Что именно произошло с Виктором Бабарико, мы не знаем до сих пор. Нам не потрудились сообщить. И теперь все, кто переживает за него, вынуждены искать хоть какие-то сообщения в телеграм-каналах, у авторов которых точно так же нет полной информации, и гадать: избиение? пытки? истязания? болезнь? Демонстративное молчание колхозных инстанций усиливает ненависть к ним и страх за Бабарико. Что же там, черт возьми, с ним происходит?

Мы не знаем. И видим, как постепенно общество отодвигали от любой информации о политзаключенных. Уже два месяца от Виктора Бабарико не приходят письма. Еще раньше к нему перестали пускать адвокатов – впрочем, и адвокатов-то у него теперь нет: лишили лицензии Лаевского и обоих Пыльченко – отца и сына, – а затем и Чижика. Свиданий и звонков тоже не было давно. То есть Бабарико остался без адвокатов, писем, связи с родными, и что с ним происходило в новополоцкой колонии до попадания в районную больницу, неизвестно. Один бывший политзаключенный, выйдя на свободу, говорит, что Бабарико в ШИЗО. Другой – что он в ПКТ. И то, и другое – правда на момент освобождения каждого из бывших политзеков.
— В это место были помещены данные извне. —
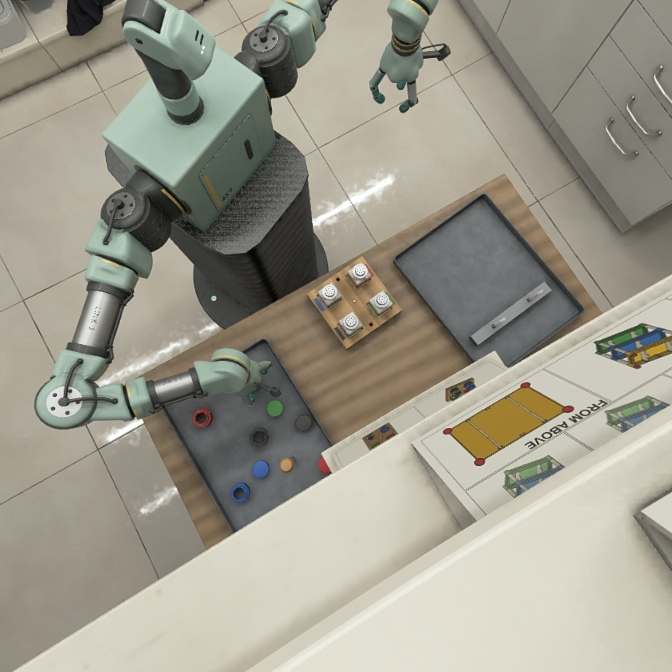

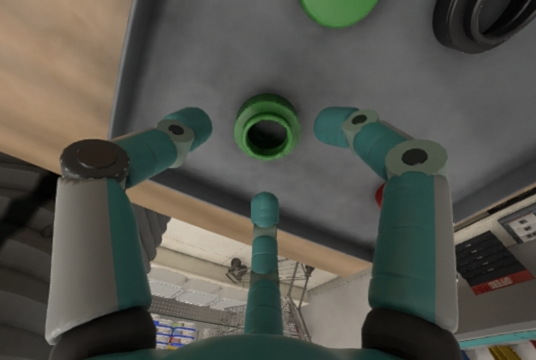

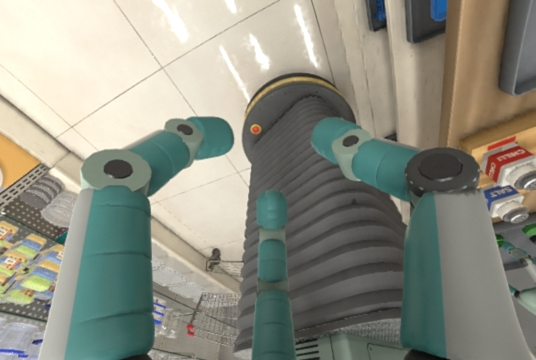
Но в колонии все может измениться очень быстро, и отсутствие регулярно поступающей на волю информации – из писем, из разговоров с адвокатом – развязывает руки не только вертухаям, но и сотрудничающим с администрацией заключенным.

Это старая тактика полной изоляции, которую режим начал внедрять еще лет десять назад, а теперь, за последние годы, довел до совершенства. Потому и нет известий от Николая Статкевича уже почти три месяца, потому и не пустили адвоката к Елене Лазарчик ни разу с конца января – с момента ее прибытия в гомельскую колонию. Человека лишают звонков, писем, свиданий, встреч с адвокатом, а внутри зоны другим заключенным под страхом ШИЗО запрещается даже здороваться с политическим. Политзек должен почувствовать острое, невыносимое, тотальное одиночество, лишиться любой опоры, любого костыля, на который можно опереться, пусть это даже будет сказанное шепотом «доброе утро». И пусть он сходит с ума вместе со своими близкими, которые пока остаются по эту сторону решетки.
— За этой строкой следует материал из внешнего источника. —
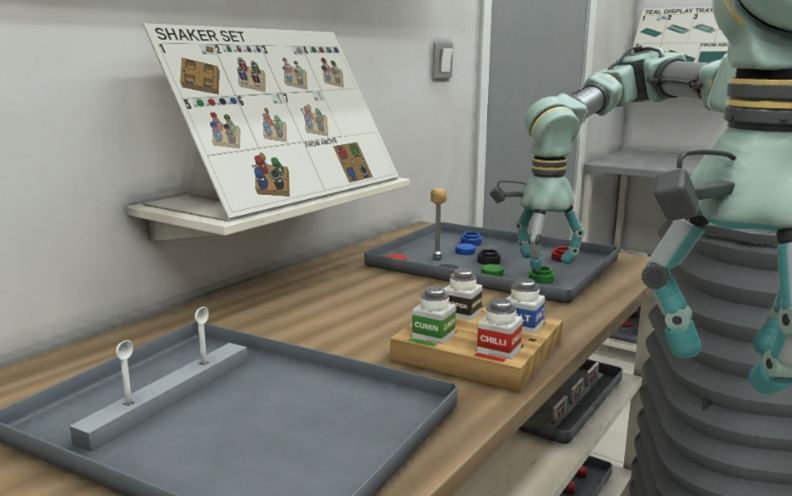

А главное – в этом информационном вакууме можно творить все, что угодно. Повезло, что у Бабарико известная фамилия: кто-то из врачей новополоцкой больницы увидел, рассказал знакомым – и скудная информация без подробностей случившегося просочилась сквозь решетки и «запретки». А сколько политзаключенных сейчас где-то в медсанчасти или в районной больнице после таких же избиений, пыток и издевательств? Мы не знаем. По данным «Вясны», в новополоцкой колонии отбывают срок 87 политзаключенных. А теперь давайте проведем маленький эксперимент: сколько фамилий политзеков из ИК-1 вы можете сходу назвать? Уверена, что вы назовете две: Бабарико и Лосик. Журналисты могут назвать четыре – добавить медиаменеджера Андрея Александрова и фрилансера «Свабоды» Андрея Кузнечика. И все.
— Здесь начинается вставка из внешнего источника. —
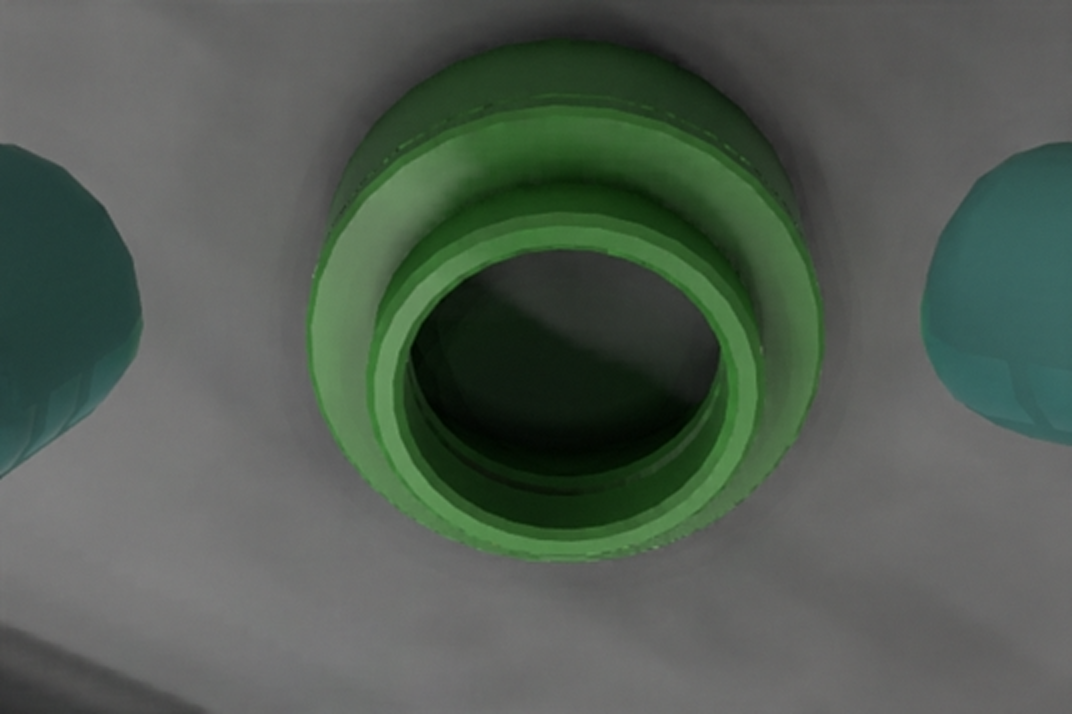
А говорят ли вам что-нибудь фамилии Комбуль, Малюга, Павленко, Тимощук? Ничего. Мне тоже. А это политзаключенные из той же колонии. Но если их доставят в новополоцкую больницу, никто из персонала не обратит на это внимания и никому не сообщит – мало ли народу привозят. Так что мы не знаем не только настоящее количество политзаключенных. Даже среди тех, кто ими признан, нам неизвестно точное количество тех, кто сейчас подвергается пыткам и истязаниям.

Кстати, насчет количества. На днях в государственном телеэфире появилось интервью с бизнесменом Дмитрием Богушем. «Интервью-раскаяние», как окрестили его сами пропагандисты. Но дело не в содержании интервью. Не в том, как они изображали, что пошли навстречу заблудшей овце и разрешили говорить на «главном телеканале страны». И не в том, как камера жадно, похотливо ловила крупным планом непременно тот момент, когда на глазах у человека выступают слезы. Просто оказалось, что Дмитрий Богуш уже несколько месяцев сидит в СИЗО за комментарии в соцсетях. Но ни в каких списках правозащитников его нет. И это не вина правозащитников. Это страх родственников, которые думают, будто в полной тишине у человека больше шансов отделаться условным сроком. Но они ошибаются. Условные сроки с того самого августа уже не дают. А за деятельное раскаяние и сделки со следствием дают иной раз даже больше, чем без них, как это случилось, к примеру, с Юрием Зенковичем. Именно в тишине творится абсолютное зло.

Не скажу, что гласность равна безопасности: в Беларуси безопасных мест не осталось, и уж тем более в тюрьмах. Но чем громче и чаще звучат фамилии политзаключенных, тем больше вероятность, что в ситуации, подобной той, в которой оказался Виктор Бабарико, кто-то из врачей, медсестер, санитарок, регистраторов точно так же узнает фамилию и расскажет хотя бы друзьям. А среди них непременно найдется тот, кто сообщит журналистам или правозащитникам. И тогда творить зло, о котором никто никогда не узнает, уже не получится. Выздоравливайте скорее, Виктор Дмитриевич.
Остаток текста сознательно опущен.